HONG KONG — Maryknoll Father Robert Astorino, founder of the Asian Catholic news agency UCA News and executive director of the agency for 30 years, died June 25 at Westchester Medical Center, Valhalla, New York. He was 77 and a priest for 50 years.
Ucanews.com reported he went to Hong Kong in 1971 and, after language studies, was part of a Maryknoll team that researched the situation of youth, many of them children of refugees from mainland China, in the Kwun Tong area of Kowloon.
Astorino, who earned graduate degrees in sociology from Fordham University and in journalism from Columbia University, both in New York City, saw that the churches of Asia needed a means of communicating their experiences and missions with one another without passing through Western filters. After conducting a feasibility study on church information needs in Asia, he launched UCA News in 1979 to provide news of and for the Catholic Church in Asia.
Catholic media professionals worldwide recalled Astorino’s contributions to social communications in Asia, and his impact on Asian news worldwide.
“For decades, Father Astorino was a giant of the international Catholic press,” said Greg Erlandson, director and editor-in-chief of Catholic News Service. “As founder of UCAN, he provided trustworthy news on the emerging church in Asia to the larger Catholic world. He was a friend and collaborator with Catholic News Service, and we will miss him.”
Jesuit Father Michael Kelly, who succeeded Astorino as executive director of UCA News, said Astorino was especially attuned “to the needs of the emerging churches in Asia in the 1970s and ’80s.”
“The Catholic Church in Asia had grown and developed to a new stage, and both national and regional bishops’ conferences and international agencies were sprouting up as the first fruits of the post-Vatican II renewal,” Kelly noted.
“Bob married media professionalism to a passion for the church in Asia to develop its outstanding news media channel,” eventually establishing 14 news bureaus to cover 22 countries, Kelly said.

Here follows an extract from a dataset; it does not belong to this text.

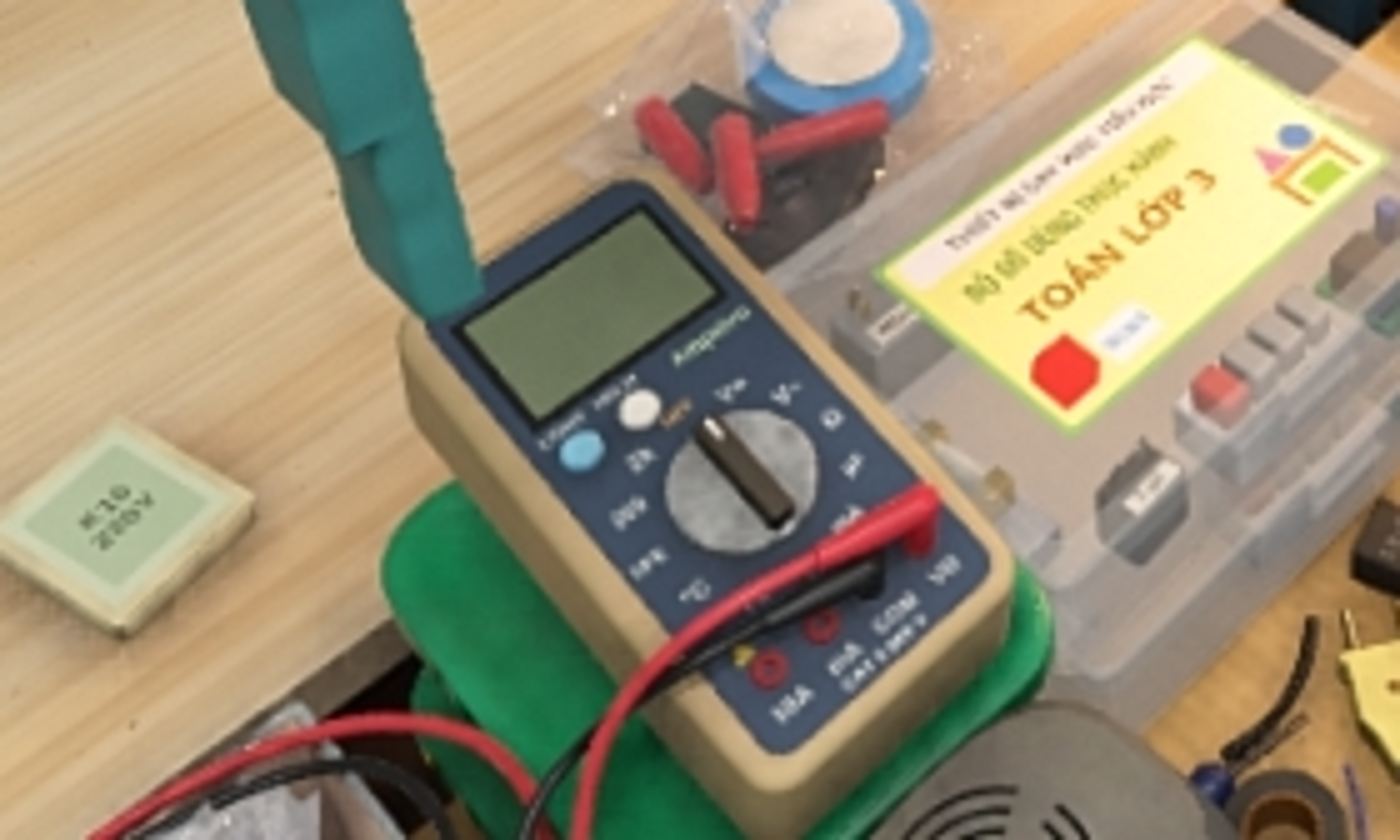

In 1974, he became involved in the social communications apostolate in Hong Kong and throughout Asia. He helped launch the Hong Kong Catholic Social Communications Office and was its assistant director for several years. He served in various positions in the Asian branches of several international Catholic media organizations, including the East Asia Catholic Press Association. He also taught journalistic writing at The Chinese University of Hong Kong, 1975-1977.
In the course of shepherding UCAN, Astorino devoted his major energies to developing professionalism among Catholic journalists in Asia. He traveled throughout the continent to conduct training seminars to develop the quality of news reporting, feature writing and analytic assessments provided by UCAN reporters and commentators. Many of those he trained not only continued to work in Catholic journalism but also went on to develop careers in secular journalism.
Barb Fraze, international editor of Catholic News Service, recalled that when Astorino would visit Catholic News Service in the early days of UCAN, he would tell her he did not care if stories were a week old. The important thing was that “the Asians did it,” he would say.
Christopher Khoo, a former editor with UCAN, recalled when Astorino visited Singapore in the 1990s. Khoo said Astorino “upheld rigorous journalistic standards” and “treated staff as family.”
“I was impressed with Father Bob’s passion for Asian church journalism, and when he invited me to work with the Union of Catholic Asian News, I took up the offer,” Khoo told Catholic News Service. “I consider him one of Asia’s great missionaries, blazing the path for Asian Church journalism.”
Father Raymond Finch, superior general of Maryknoll Fathers and Brothers, told CNS: “Father Astorino dedicated his life to the mission of the Church in Asia and in a special way Hong Kong. He was instrumental in holding that church up before the eyes of the world. His work with UCA News was exceptionally creative and groundbreaking.”
Astorino’s work on behalf of Catholic journalism drew recognition from various sources. He was appointed a member of the Vatican’s Pontifical Council for Social Communications. In 1998, the Catholic Press Association in the United States recognized Astorino with the Bishop John England Award, honoring “publishers who used the Catholic press to defend the rights of religion and individuals in a free society.”
Robert F. X. Astorino was born in New York City May 27, 1943, and was educated in Catholic schools there before entering Maryknoll as a seminarian.
A Mass of Christian Burial is schedule June 30 at Maryknoll’s Queen of Apostles Chapel. Access is restricted because of the COVID-19 pandemic.